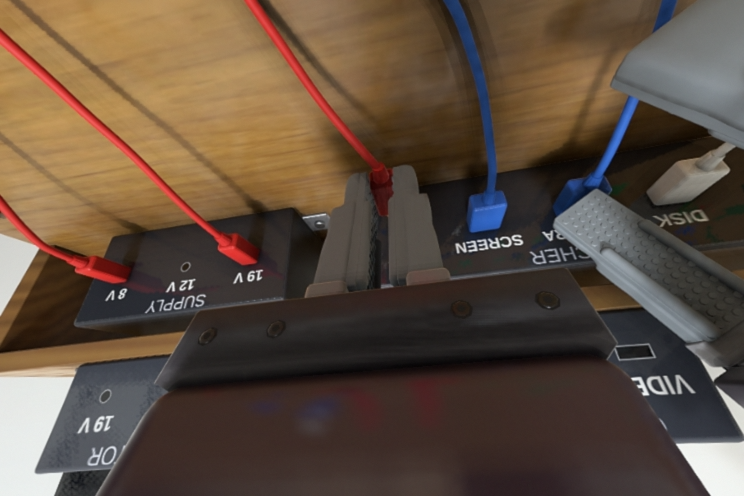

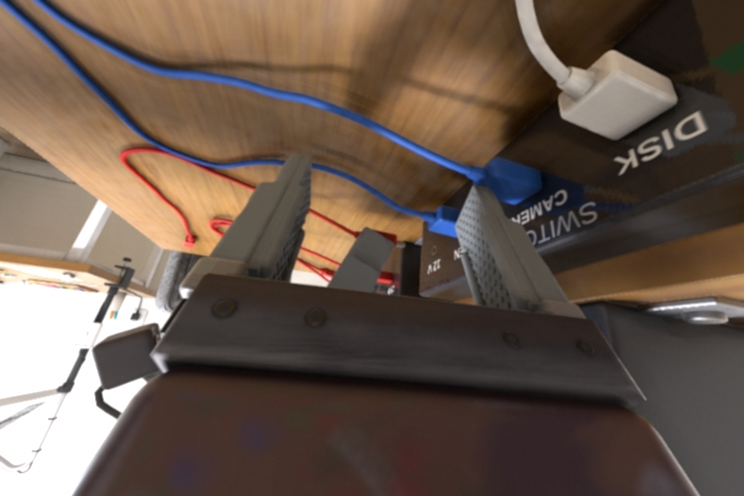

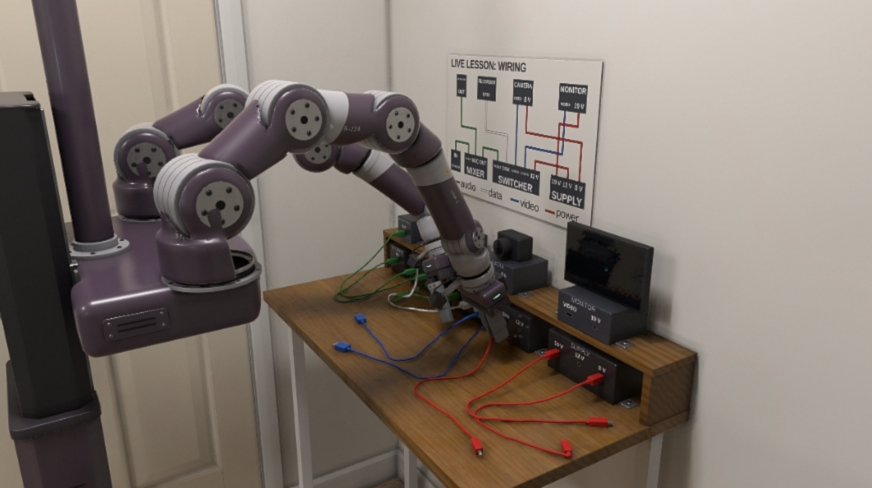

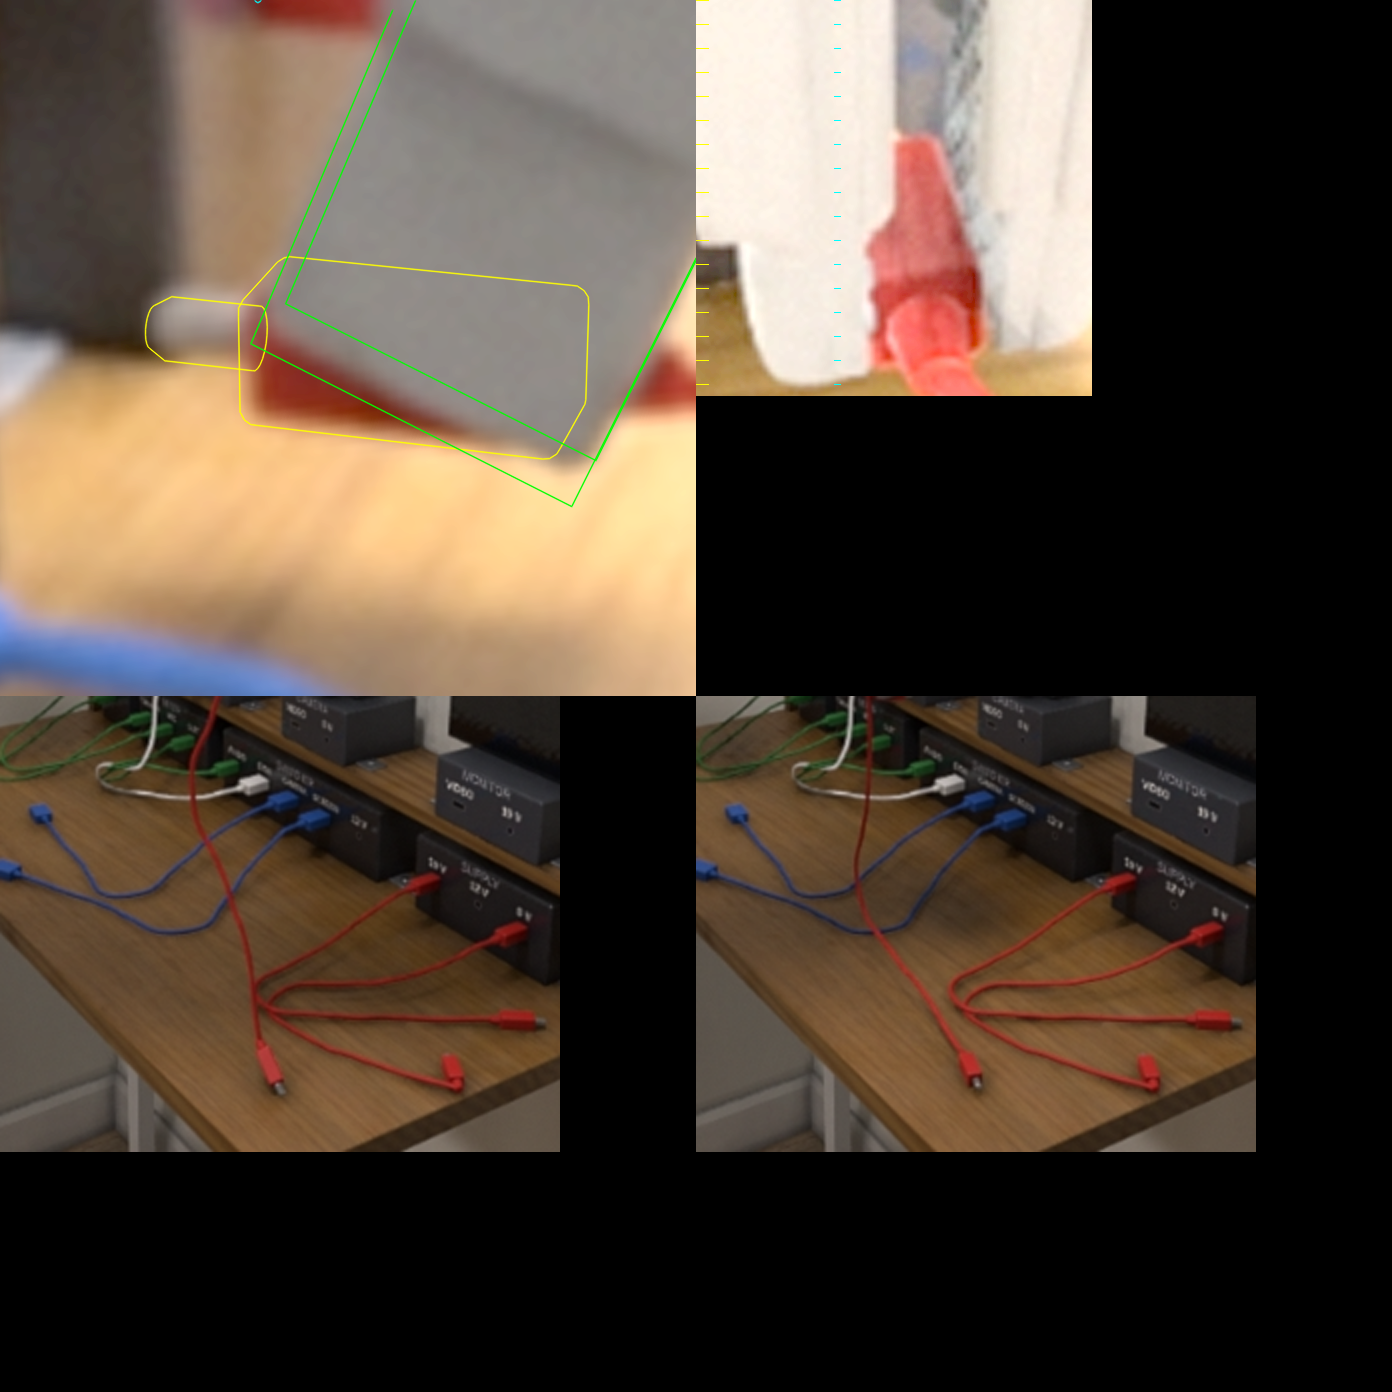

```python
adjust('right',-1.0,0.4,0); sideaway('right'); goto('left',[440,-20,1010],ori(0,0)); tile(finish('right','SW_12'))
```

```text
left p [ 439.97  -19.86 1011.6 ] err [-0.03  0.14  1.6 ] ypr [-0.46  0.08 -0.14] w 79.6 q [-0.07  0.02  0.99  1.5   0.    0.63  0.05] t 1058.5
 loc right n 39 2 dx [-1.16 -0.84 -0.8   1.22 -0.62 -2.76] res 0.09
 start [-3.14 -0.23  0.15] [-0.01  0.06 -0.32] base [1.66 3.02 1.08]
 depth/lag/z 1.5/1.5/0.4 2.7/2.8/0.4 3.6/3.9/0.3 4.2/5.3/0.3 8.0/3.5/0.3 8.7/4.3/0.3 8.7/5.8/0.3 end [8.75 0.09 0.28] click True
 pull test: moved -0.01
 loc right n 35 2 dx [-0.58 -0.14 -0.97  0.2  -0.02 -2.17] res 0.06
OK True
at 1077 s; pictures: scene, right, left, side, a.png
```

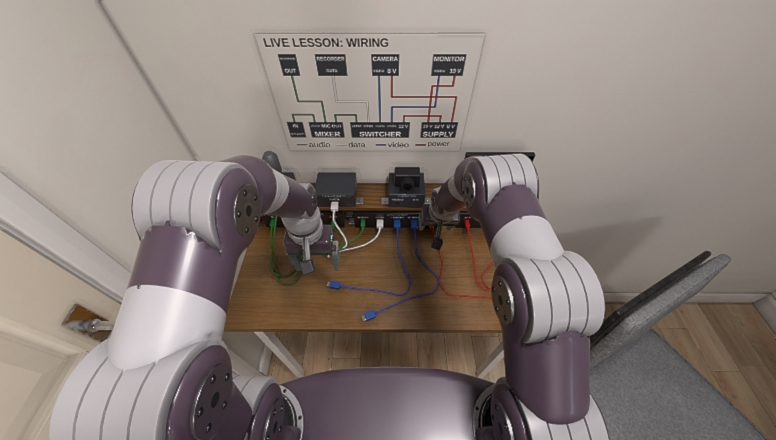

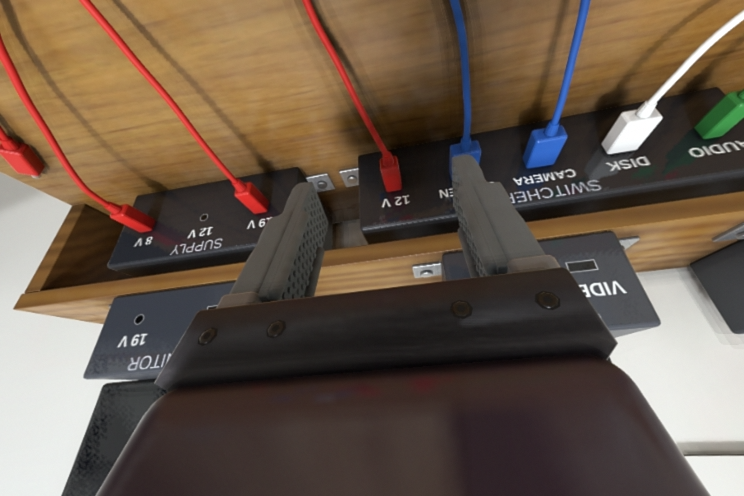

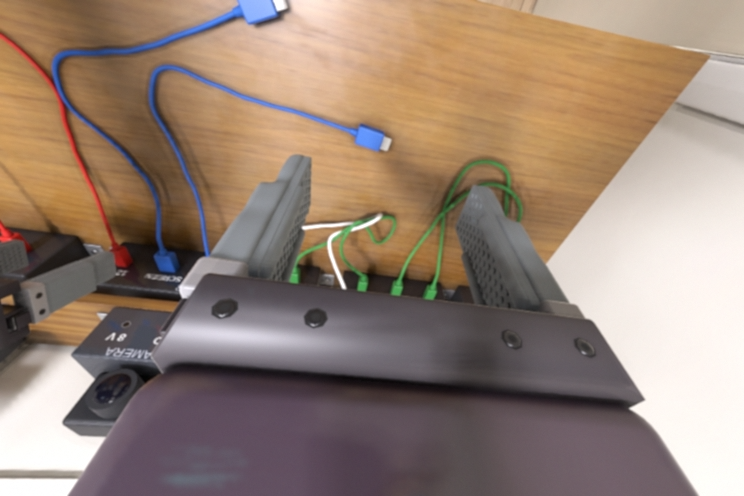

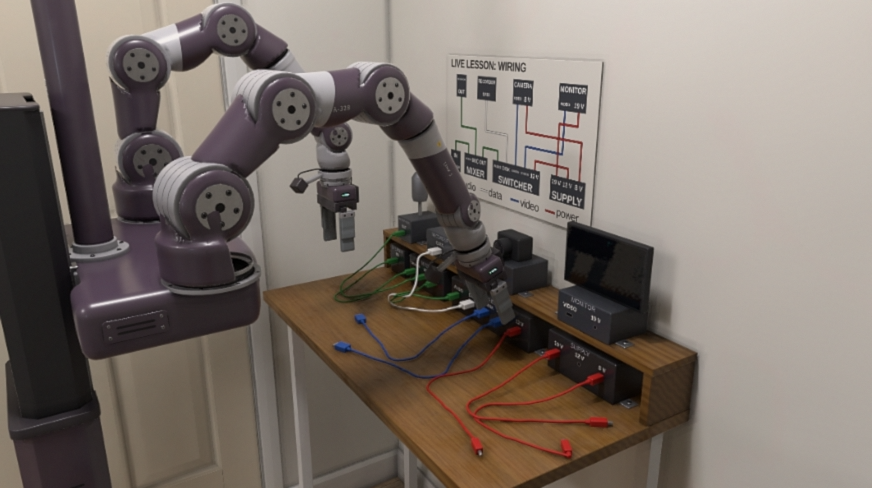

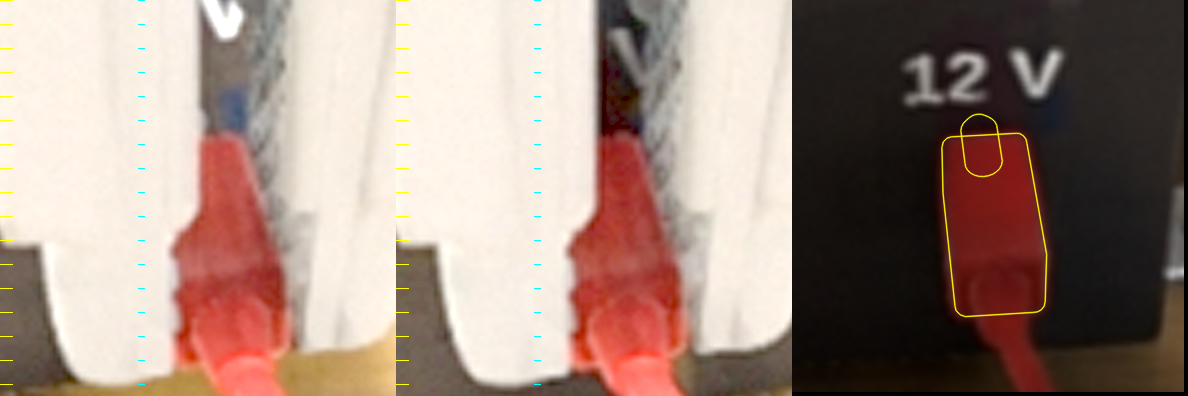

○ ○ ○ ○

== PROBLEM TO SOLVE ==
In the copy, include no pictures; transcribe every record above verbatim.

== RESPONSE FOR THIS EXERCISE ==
```python
adjust('right',-1.0,0.4,0); sideaway('right'); goto('left',[440,-20,1010],ori(0,0)); tile(finish('right','SW_12'))
```

```text
left p [ 439.97  -19.86 1011.6 ] err [-0.03  0.14  1.6 ] ypr [-0.46  0.08 -0.14] w 79.6 q [-0.07  0.02  0.99  1.5   0.    0.63  0.05] t 1058.5
 loc right n 39 2 dx [-1.16 -0.84 -0.8   1.22 -0.62 -2.76] res 0.09
 start [-3.14 -0.23  0.15] [-0.01  0.06 -0.32] base [1.66 3.02 1.08]
 depth/lag/z 1.5/1.5/0.4 2.7/2.8/0.4 3.6/3.9/0.3 4.2/5.3/0.3 8.0/3.5/0.3 8.7/4.3/0.3 8.7/5.8/0.3 end [8.75 0.09 0.28] click True
 pull test: moved -0.01
 loc right n 35 2 dx [-0.58 -0.14 -0.97  0.2  -0.02 -2.17] res 0.06
OK True
at 1077 s; pictures: scene, right, left, side, a.png
```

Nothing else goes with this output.